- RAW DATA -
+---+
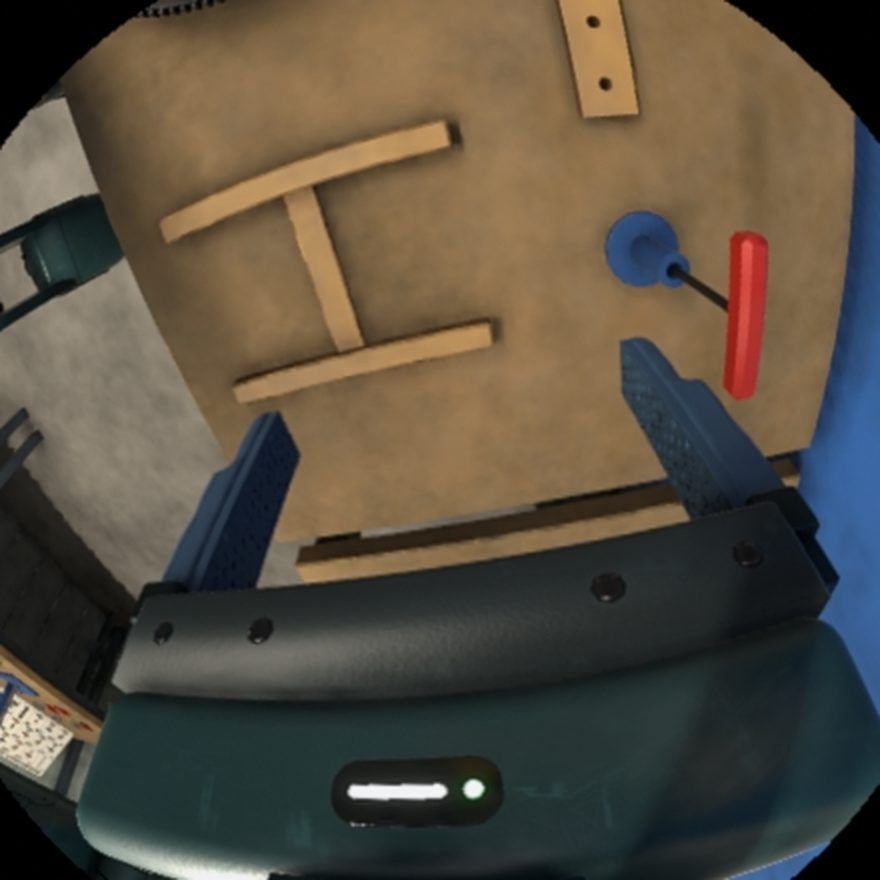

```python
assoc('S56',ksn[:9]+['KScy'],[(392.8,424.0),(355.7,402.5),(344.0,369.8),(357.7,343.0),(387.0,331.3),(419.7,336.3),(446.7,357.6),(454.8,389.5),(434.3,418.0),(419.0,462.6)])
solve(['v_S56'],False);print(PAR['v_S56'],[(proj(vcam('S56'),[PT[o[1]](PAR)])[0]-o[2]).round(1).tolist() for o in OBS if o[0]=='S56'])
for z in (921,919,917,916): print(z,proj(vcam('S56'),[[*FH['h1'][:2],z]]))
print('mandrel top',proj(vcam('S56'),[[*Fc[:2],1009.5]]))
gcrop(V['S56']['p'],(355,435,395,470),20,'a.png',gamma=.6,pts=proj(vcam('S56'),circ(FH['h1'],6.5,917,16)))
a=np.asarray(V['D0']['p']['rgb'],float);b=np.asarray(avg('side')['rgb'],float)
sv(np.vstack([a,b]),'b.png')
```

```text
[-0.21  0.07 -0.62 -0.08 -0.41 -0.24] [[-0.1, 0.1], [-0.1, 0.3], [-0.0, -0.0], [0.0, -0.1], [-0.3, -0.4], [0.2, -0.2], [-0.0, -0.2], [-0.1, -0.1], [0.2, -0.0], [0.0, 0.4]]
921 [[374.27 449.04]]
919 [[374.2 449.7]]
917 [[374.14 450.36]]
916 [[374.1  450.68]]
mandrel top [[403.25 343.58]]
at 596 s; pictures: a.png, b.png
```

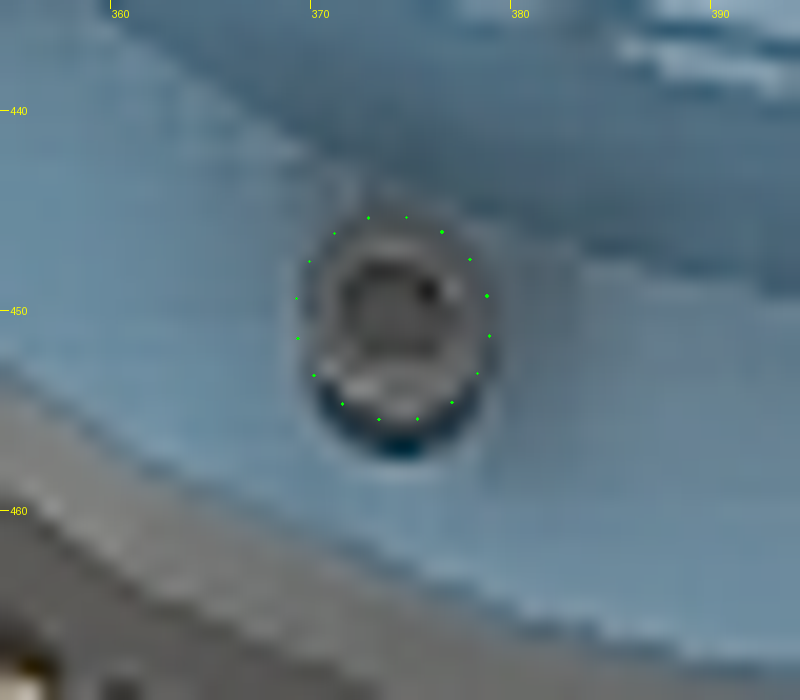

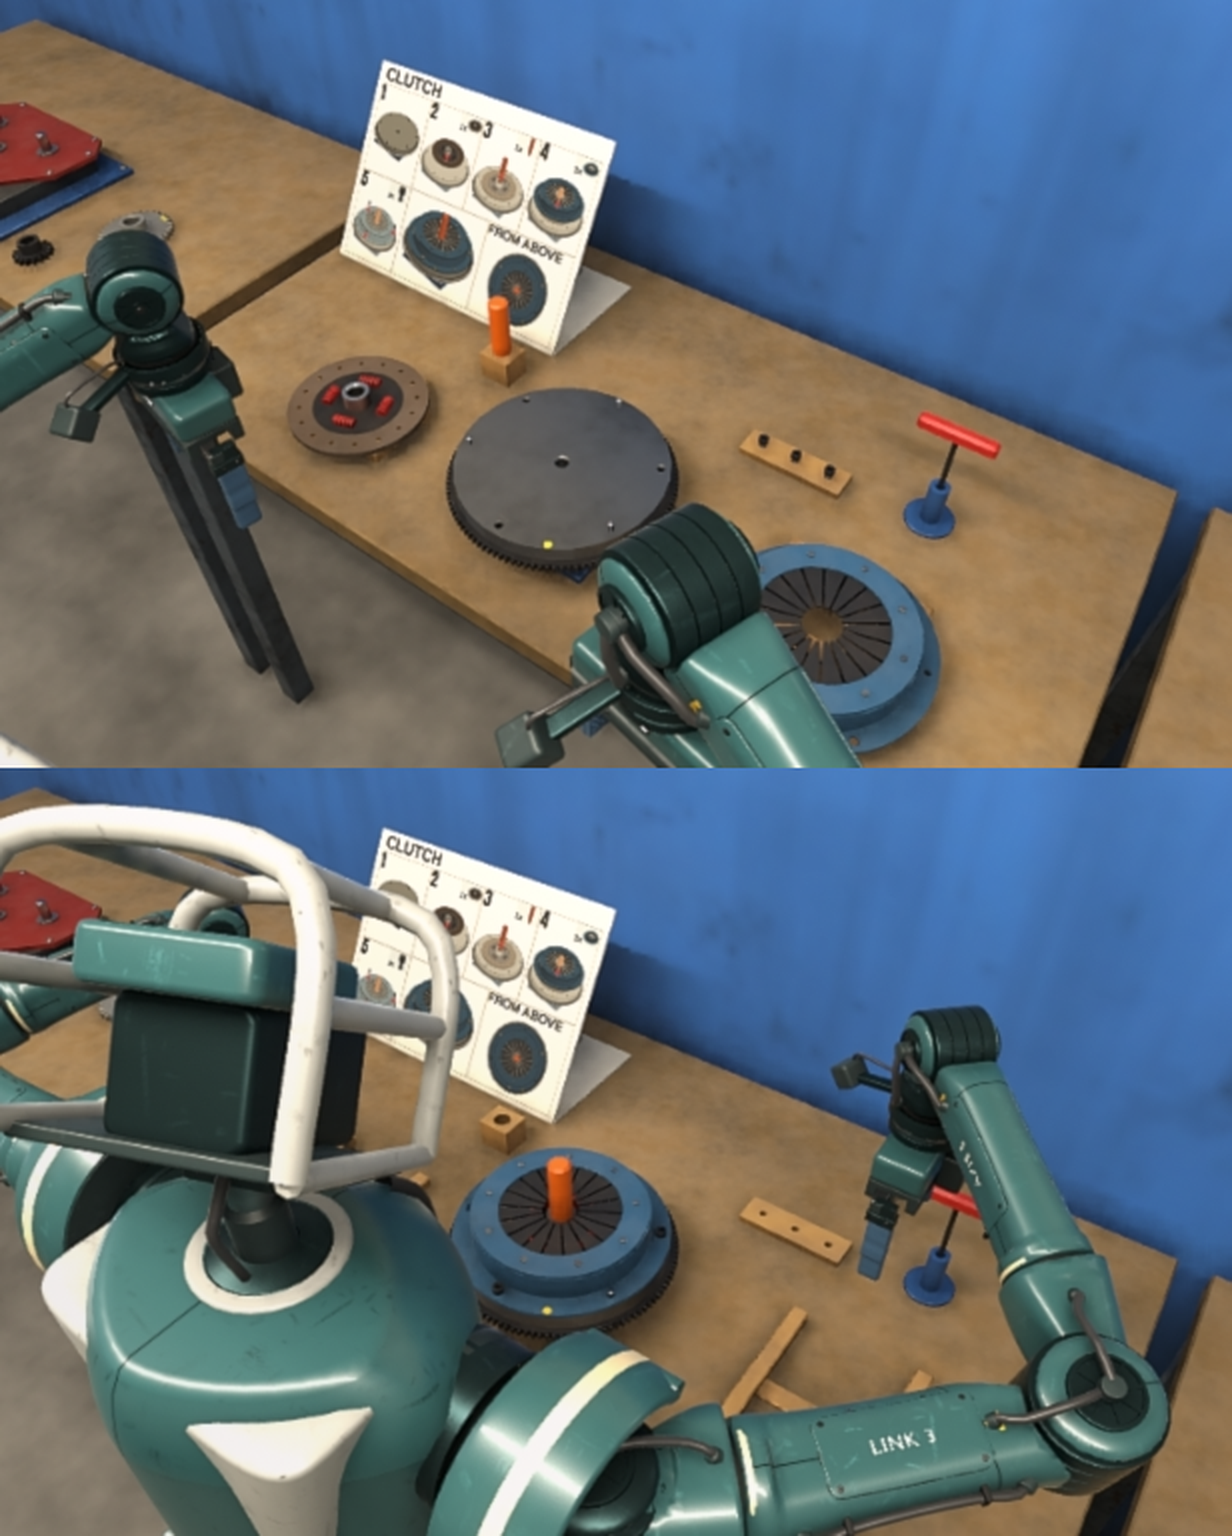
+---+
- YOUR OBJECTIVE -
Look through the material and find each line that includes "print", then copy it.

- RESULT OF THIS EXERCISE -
solve(['v_S56'],False);print(PAR['v_S56'],[(proj(vcam('S56'),[PT[o[1]](PAR)])[0]-o[2]).round(1).tolist() for o in OBS if o[0]=='S56'])
for z in (921,919,917,916): print(z,proj(vcam('S56'),[[*FH['h1'][:2],z]]))
print('mandrel top',proj(vcam('S56'),[[*Fc[:2],1009.5]]))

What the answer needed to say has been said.